Sunday, June 30, 2019

Xinmeng Yang - Week2 SS1



  In this weeks’ poem reading “who killed Soek-Fang Sim?”, it is obvious that unfair treatment Sim uffered in college killed her mentally. This connects to this weeks’ theme that discrimination in academic field is still a severe issue, and fair in academia still hasn’t achieved. I don’t know whether Asian professors in UC Davis are still suffering from discrimination like Sim, but as an Asian student in American college, I have felt discriminated from one professor here. I asked discriminating center and mental health consulting for help, but it didn’t work. School didn’t allow me to drop that class because what I suffered was not defined as “discrimination” according to their definition, no matter how suffered I was. I was confused, since the group of people who suffered from discrimination were minorities, but the definition of discrimination was set by majority of the population, who may not have suffered from discrimination before. Then how they would know what being discriminated feel like?
  United States is a country which labelled as “a melting pot”, but it is still a society lead by white, which is the majority group of this country.
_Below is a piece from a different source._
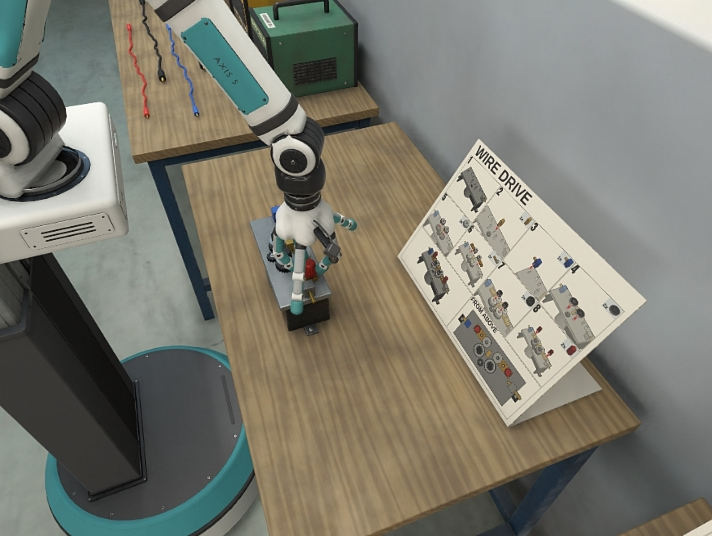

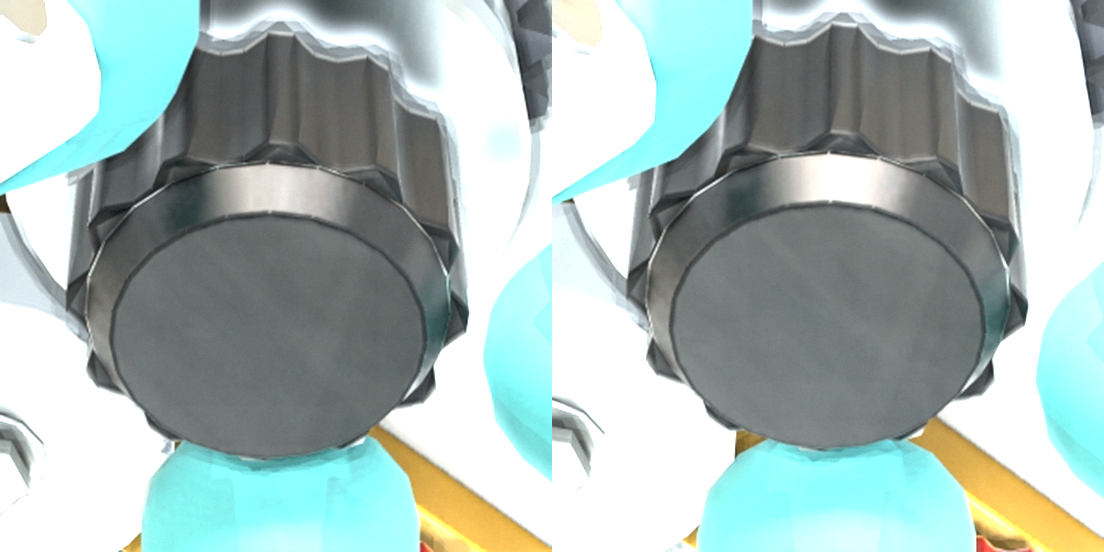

Conformity is a common characteristic in a society, and people who are not following the majority will be somewhat excluded. I think this explains why discrimination occurs – majority group of this society push out people with different appearance, different culture, or different language, because of conformity. This makes Asian scholars hard to reach academic respect in United States. As globalization processing, I think Asians will gain more respect in the future.


Question: Sim was already a award-winning professor, why she was still affected by rumors spread among students? How does students' comments affect a professor from minority group? 

Reference:
W.P (2019) Who killed Soek-Fang Sim?